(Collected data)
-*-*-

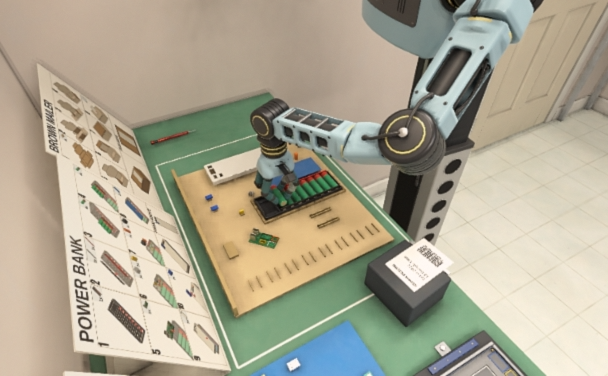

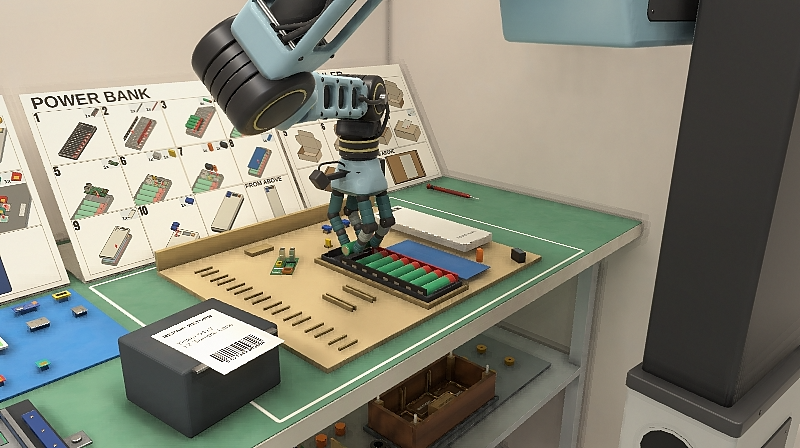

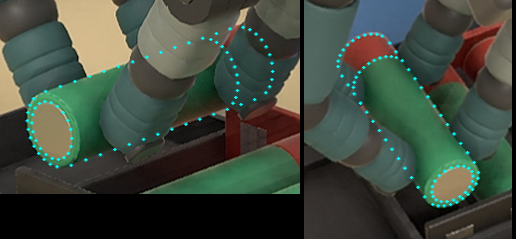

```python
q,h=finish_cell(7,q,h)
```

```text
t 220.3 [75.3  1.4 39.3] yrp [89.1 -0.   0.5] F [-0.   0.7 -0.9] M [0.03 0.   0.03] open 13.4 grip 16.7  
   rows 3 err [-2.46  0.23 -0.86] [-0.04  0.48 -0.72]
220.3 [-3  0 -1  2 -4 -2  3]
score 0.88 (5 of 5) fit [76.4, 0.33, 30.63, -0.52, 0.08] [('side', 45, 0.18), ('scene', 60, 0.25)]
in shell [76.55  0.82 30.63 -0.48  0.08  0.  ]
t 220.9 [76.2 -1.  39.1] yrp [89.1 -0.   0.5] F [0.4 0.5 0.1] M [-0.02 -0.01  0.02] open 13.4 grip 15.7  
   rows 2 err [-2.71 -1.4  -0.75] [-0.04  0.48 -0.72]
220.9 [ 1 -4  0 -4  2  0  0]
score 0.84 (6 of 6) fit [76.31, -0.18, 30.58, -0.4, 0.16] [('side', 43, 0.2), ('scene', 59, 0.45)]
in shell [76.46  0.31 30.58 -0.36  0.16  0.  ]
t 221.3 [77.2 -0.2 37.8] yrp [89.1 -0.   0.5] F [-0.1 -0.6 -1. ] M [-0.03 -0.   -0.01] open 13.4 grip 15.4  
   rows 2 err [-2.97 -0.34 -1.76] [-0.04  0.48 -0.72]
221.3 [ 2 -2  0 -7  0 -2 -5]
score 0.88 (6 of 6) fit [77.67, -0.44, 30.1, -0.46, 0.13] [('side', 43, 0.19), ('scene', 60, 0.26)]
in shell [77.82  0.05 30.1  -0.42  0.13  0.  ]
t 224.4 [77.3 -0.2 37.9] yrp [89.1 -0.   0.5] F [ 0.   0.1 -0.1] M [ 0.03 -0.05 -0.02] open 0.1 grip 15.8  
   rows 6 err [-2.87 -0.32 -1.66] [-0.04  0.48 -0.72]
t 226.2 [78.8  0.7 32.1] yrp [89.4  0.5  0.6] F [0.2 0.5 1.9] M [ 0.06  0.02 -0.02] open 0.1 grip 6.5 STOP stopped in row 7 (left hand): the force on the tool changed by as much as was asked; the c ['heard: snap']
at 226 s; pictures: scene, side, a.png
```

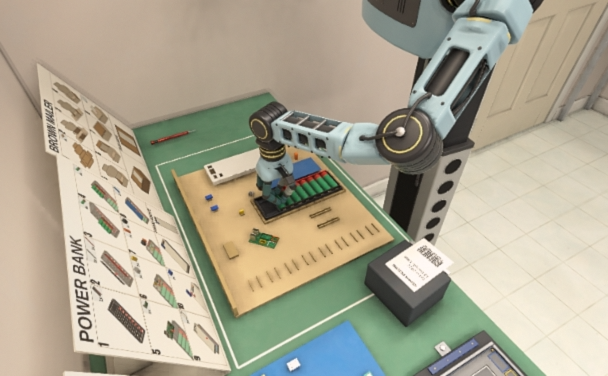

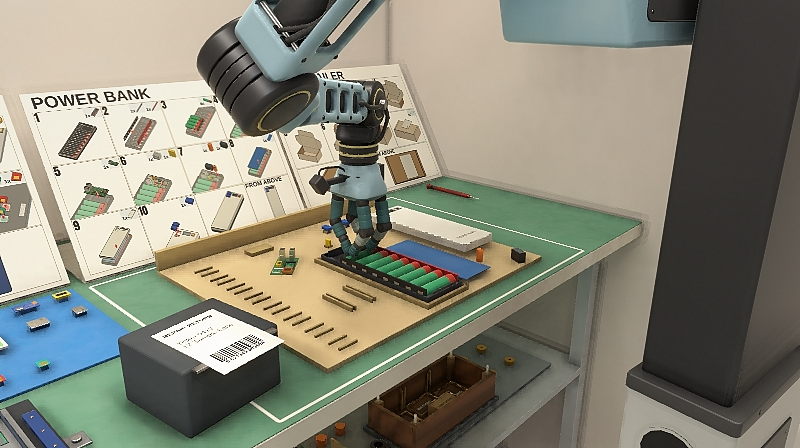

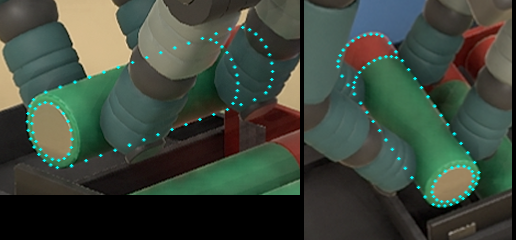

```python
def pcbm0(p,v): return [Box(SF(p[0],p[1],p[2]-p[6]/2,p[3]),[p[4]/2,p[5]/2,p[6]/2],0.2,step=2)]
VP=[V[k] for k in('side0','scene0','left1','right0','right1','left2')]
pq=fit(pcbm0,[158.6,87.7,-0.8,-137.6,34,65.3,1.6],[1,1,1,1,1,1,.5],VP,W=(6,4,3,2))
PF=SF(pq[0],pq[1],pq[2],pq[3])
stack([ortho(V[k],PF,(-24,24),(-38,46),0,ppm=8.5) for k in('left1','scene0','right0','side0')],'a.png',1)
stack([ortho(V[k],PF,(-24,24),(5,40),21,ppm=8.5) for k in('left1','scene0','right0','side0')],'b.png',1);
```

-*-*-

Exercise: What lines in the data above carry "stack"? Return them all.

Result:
stack([ortho(V[k],PF,(-24,24),(-38,46),0,ppm=8.5) for k in('left1','scene0','right0','side0')],'a.png',1)
stack([ortho(V[k],PF,(-24,24),(5,40),21,ppm=8.5) for k in('left1','scene0','right0','side0')],'b.png',1);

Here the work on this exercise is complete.